章子怡:之前还真没跳过这种舞,不过这段是我自己加进去的,没什么心理障碍,就像谁都不知道生活中会碰到什么人和事,或者爱上什么人一样,想做就去做好了,不要太躲避。
制片
电影营销让我很困惑
新京报:相比《非常完美》,这次你是不是参与得更多?
章子怡:对,这部电影,我用的心是最多的。我有次给出品方博纳老板于冬打电话,打着打着就哭了,因为我太累了,我用了很多心,但得不到他们的反馈,自己干着急。还好现在很顺了。
对我来说,做制片人最难的不是找投资和拍摄这些前期的事儿,包括刚开机时刮十号风球,把我们的现场都吹没了,也没难倒我。但后面宣发的事情让我很困惑,这是我要重新再考虑的。现在中国电影营销越来越重要,这让我有时候挺伤感的,拍一部电影,投入了这么多时间和精力,这么多人力、物力、人脉资源,上映期就只有那么两个多星期,没了就没了,有时你会发现你付出和收获的比例并不是很平衡。
有时候我看到一些不好看的电影,我也会想到他们整个拍摄过程的不易,我对那种电影就会充满很多的同情心。拍电影真的是很不容易。
新京报:在《非常完美》之后,国内出现了很多同类型的爱情喜剧,你是否担心观众已经产生了审美疲劳?

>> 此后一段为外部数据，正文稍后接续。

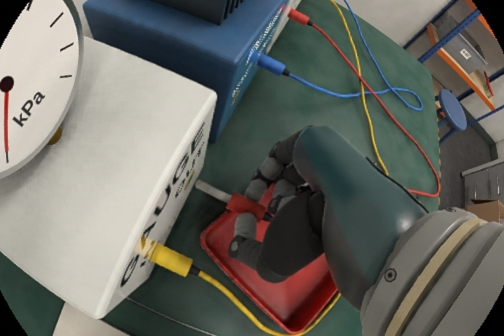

章子怡:这部戏是为国内市场量身定做的,现在观众想看什么,我们就尽量去体现什么,我觉得市场是会接纳的。《非常幸运》不是一个野心作品,也不是像赵薇《致青春》那样的个人表达,而是为了制造一个产品。
新京报:那你是怎么去了解观众、判断观众喜好的?
章子怡:我也是一个观众,看了大量电影。我去电影节做评审时就会很关注哪些戏会卖钱,分析为什么,也看了很多调查和评估,这些都对我从演员到制片人的身份转换帮助很大。

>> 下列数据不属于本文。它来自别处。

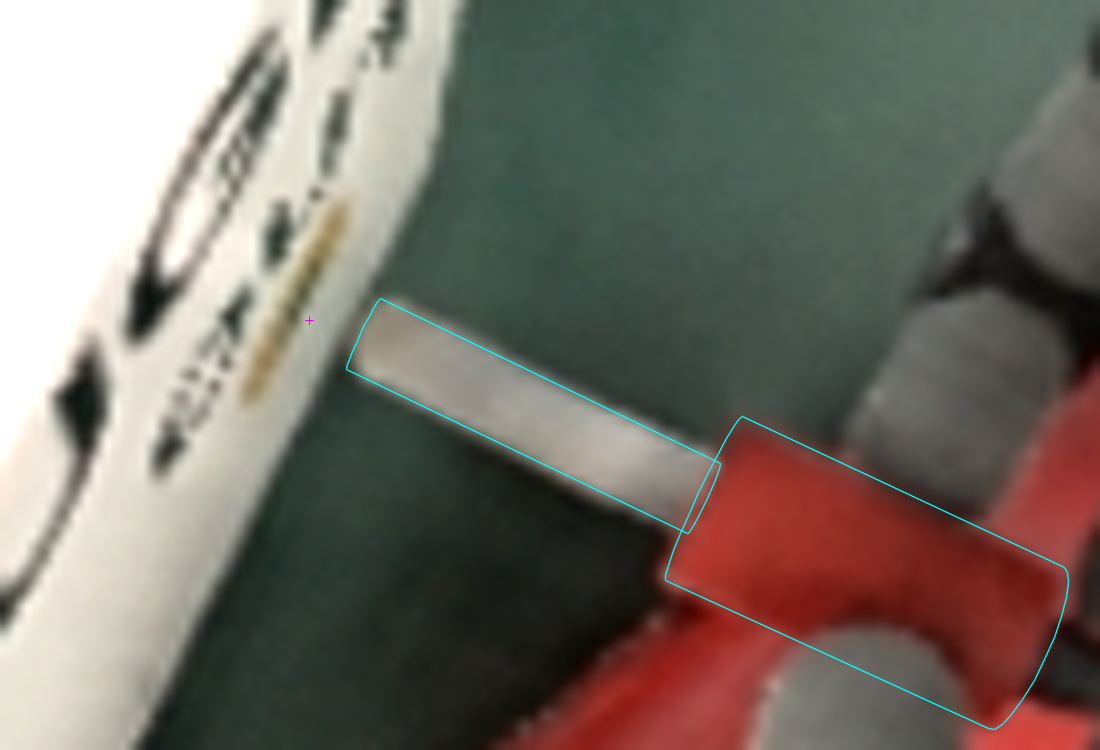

当然,我的判断也不一定都是准确的,因为从有想法到最终上映,这中间起码得有两年时间,而市场却无时无刻不在变化,所以创作时你就要想得更远一点,至少上映时不能让别人觉得过时了、土了。
反响 相比于打高分,更在乎票房
新京报:你觉得《非常幸运》达到了你的要求吗?
章子怡:我觉得不错,整个团队也很有信心。电影拍完后我们花了很多时间在特技、剪辑上,我都是全程参与,这对我来说也是非常大的一个训练。现在常有人问我有没有想过当导演,虽说谁也不知道未来会怎样,但每一次这样的锻炼,对我来说都是一个积累和提高。
新京报:你会在意对影片的负面评价吗?
章子怡:这就是一个高品质的爆米花电影,大家来花痴一下力宏,养养眼,感受感受欢乐就成了。相比于观众给影片打高分,我更在乎票房,因为这就是一部为市场打造的类型片。
新京报:影片宣传曲是你和水哥(《中国最强音》选手尹熙水)一同演唱的凤凰传奇的《自由飞翔》,这不像是章子怡的风格啊。

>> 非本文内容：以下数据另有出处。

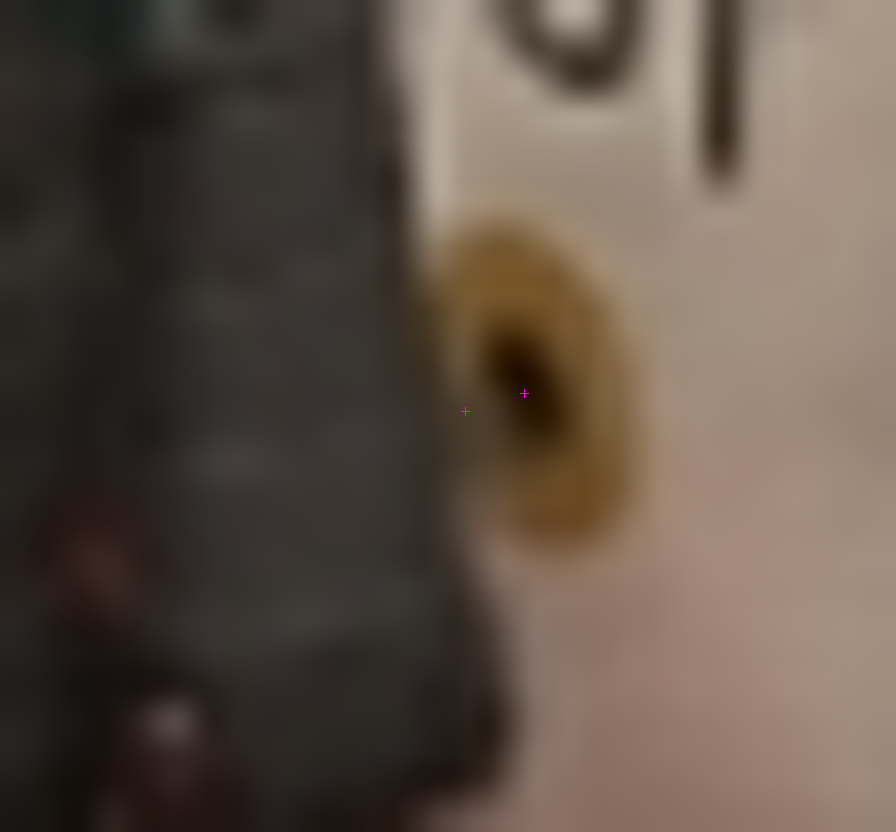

章子怡:我决定唱这首歌时,很多朋友都说,你不能碰,国际章怎么能碰这首歌呢?(大笑)可是我为什么不可以呢?这首歌欢乐的情绪与《非常幸运》想要传递给观众的东西很契合。我跟他们说,我也找到自己神曲啦。(大笑)道理很简单,当你真正强大了,才敢于调侃、娱乐自己。
新京报:是向凤凰传奇买了版权吗?
章子怡:他们特别好,听说是我要唱,就给我了,没要钱。